11 avril 2011
Il faut mettre fin à la destruction d'un village bédouin et des sources de revenu de ses habitants


Photo : Une famille sur les ruines de sa maison après son expulsion forcée à al Araqib, dans le sud d'Israël (27 juillet 2010). Copyright : Oren Ziv/Active Stills

Le village bédouin d'al Araqib, situé dans la région du Néguev (sud d'Israël), a été rasé afin de laisser place à une forêt. Malgré les droits qu'ils ont depuis longtemps sur ces terres, plus de 250 hommes, femmes et enfants sont constamment exposés au risque d'être expulsés de leur domicile. De plus, ils sont privés d'accès aux terrains qu'ils utilisent pour cultiver des produits agricoles et élever du bétail.

À chaque fois que les habitants reconstruisent leurs abris de fortune, ceux-ci sont démolis par des bulldozers appartenant à l'Administration des territoires d'Israël, un organisme gouvernemental chargé de la gestion des terrains israéliens.

Les démolitions ont commencé sans préavis le 27 juillet 2010, lorsque les habitants ont été expulsés par plus de 1 000 policiers antiémeutes qui ont démoli au moins 46 habitations et autres constructions – dont des abris pour animaux –, déraciné plusieurs milliers d'oliviers et d'autres arbres et saisi les biens des résidents. Depuis, al Araqib a été détruit au moins 20 fois.

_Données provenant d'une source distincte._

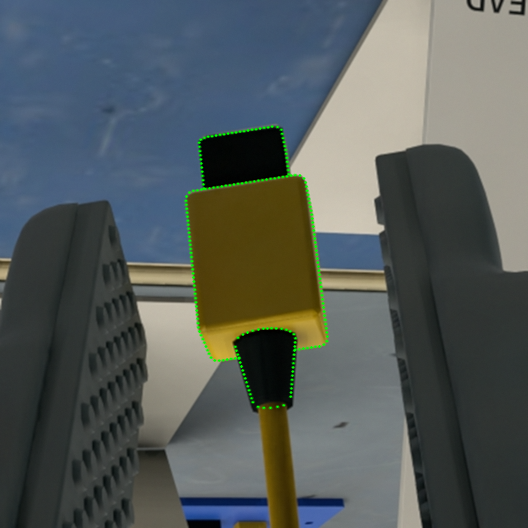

Le Fonds national juif, une organisation environnementale semi-gouvernementale, a maintenant planifié l'aménagement de toute la zone où se situe ce village et poursuit son travail en prévision de l'implantation d'une forêt. Il a pris soin de faire enlever de la zone tous les débris que les villageois utilisaient pour reconstruire leurs habitations après les précédentes démolitions.

En attendant, une cinquantaine d'hommes, de femmes et d'enfants continuent de se réfugier dans le petit cimetière voisin du village, seule zone qui n'a pas encore été détruite.

Ces derniers mois, les autorités israéliennes ont eu recours à une force injustifiée contre les habitants et les personnes qui les soutiennent. Depuis janvier, plusieurs habitants, dont des enfants, ont dû être hospitalisés à la suite de violences policières commises lors des démolitions.

Le 16 février, une quarantaine de policiers antiémeutes israéliens accompagnés de bulldozers ont forcé les familles locales à entrer dans le cimetière. Les villageois ont eu peur que même cette zone soit démolie lorsque les bulldozers se sont approchés du portail du cimetière et que les policiers ont tiré des balles à bout en mousse et projeté du gaz lacrymogène à l'intérieur à plusieurs reprises. Trois femmes et deux enfants ont dû être hospitalisés.

Le 17 février, au moins 60 habitants de Rahat, une ville bédouine voisine, ont entrepris de se rendre au village pour manifester leur soutien à ses résidents et prier dans la mosquée du cimetière. La police les a interceptés au carrefour menant au village et a tiré des munitions « non létales » pour disperser la foule. L'un d'eux, Awad Abu Freih, membre du Comité populaire d'al Araqib, a été arrêté après avoir tenté de négocier leur accès au village. Cinq autres personnes arrêtées en même temps ont été libérées le jour même, tandis qu'Awad Abu Freih l'a été le lendemain, après qu'un juge du tribunal correctionnel de Beer Sheva a statué qu'aucun motif ne justifiait de prolonger sa détention. Il va cependant être jugé pour des chefs d'accusation qui comprendraient notamment celui d'« incitation à la violence et au terrorisme ».

Depuis la mi-janvier, selon l'ONG locale Adalah, 25 habitants et des personnes qui les soutenaient ont été arrêtés et placés en détention pour avoir protesté et résisté contre les démolitions. Parmi ces personnes, la directrice du Forum pour la coexistence dans le Néguev a été arrêtée en janvier et inculpée d'invasion ou occupation par la force d'une propriété de l'État et de non-respect d'une décision de justice interdisant toute reconstruction à al Araqib.

Al Araqib fait partie des quelque 40 villages « non reconnus » d'Israël dont les habitants ne bénéficient pas de la sécurité d'occupation ni des services publics. Contrairement à ce qu'affirme l'Administration des territoires d'Israël, selon laquelle les villageois ont « envahi » ces terres, les résidents de ce village peuvent prouver par des documents la présence de leurs ancêtres sur place depuis l'époque ottomane. Ils ont entamé des procédures judiciaires afin d'obtenir la reconnaissance de leurs droits fonciers ancestraux. Certains de leurs recours sont toujours en instance, et ils sont prêts à tout pour rester sur leurs terres traditionnelles et reconstruire leurs sources de revenu.